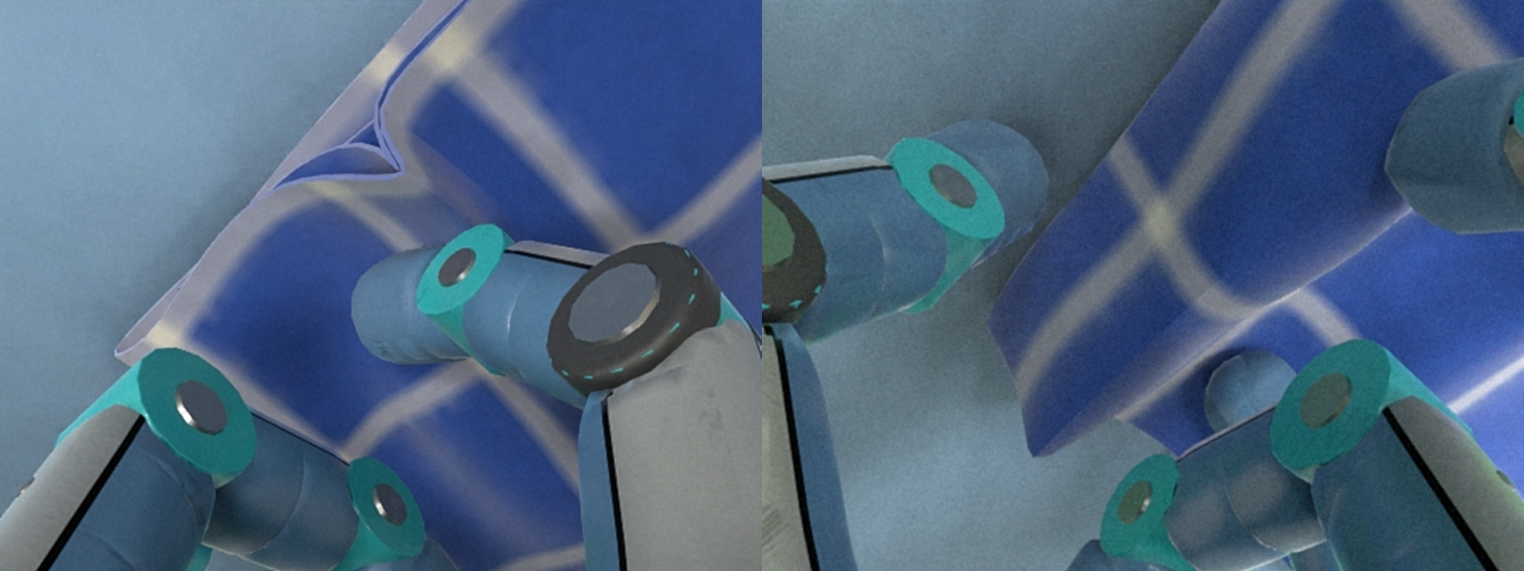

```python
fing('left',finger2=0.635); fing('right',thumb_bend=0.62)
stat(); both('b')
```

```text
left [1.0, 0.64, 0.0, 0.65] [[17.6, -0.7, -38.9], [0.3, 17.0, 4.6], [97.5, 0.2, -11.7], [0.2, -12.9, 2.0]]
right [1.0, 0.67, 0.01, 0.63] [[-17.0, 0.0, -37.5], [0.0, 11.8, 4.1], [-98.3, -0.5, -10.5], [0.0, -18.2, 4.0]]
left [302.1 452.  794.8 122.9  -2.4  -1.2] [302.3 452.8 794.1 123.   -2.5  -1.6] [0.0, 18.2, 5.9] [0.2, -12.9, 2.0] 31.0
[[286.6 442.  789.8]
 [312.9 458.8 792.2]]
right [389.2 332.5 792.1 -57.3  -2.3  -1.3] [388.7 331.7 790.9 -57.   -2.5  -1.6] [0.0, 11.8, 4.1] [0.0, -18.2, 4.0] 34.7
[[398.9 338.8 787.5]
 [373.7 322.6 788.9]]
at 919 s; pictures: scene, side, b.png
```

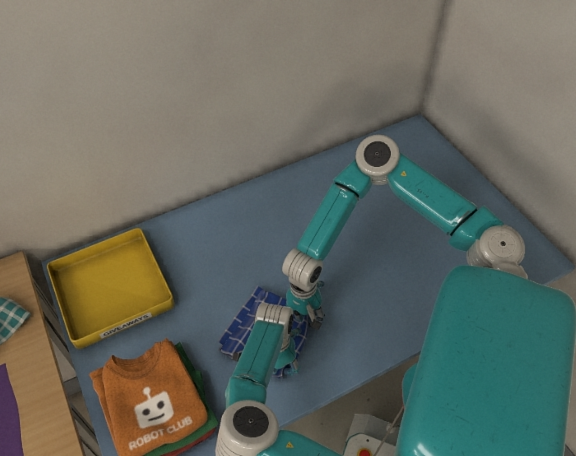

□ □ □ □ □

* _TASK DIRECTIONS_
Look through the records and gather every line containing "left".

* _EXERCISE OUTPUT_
fing('left',finger2=0.635); fing('right',thumb_bend=0.62)
left [1.0, 0.64, 0.0, 0.65] [[17.6, -0.7, -38.9], [0.3, 17.0, 4.6], [97.5, 0.2, -11.7], [0.2, -12.9, 2.0]]
left [302.1 452.  794.8 122.9  -2.4  -1.2] [302.3 452.8 794.1 123.   -2.5  -1.6] [0.0, 18.2, 5.9] [0.2, -12.9, 2.0] 31.0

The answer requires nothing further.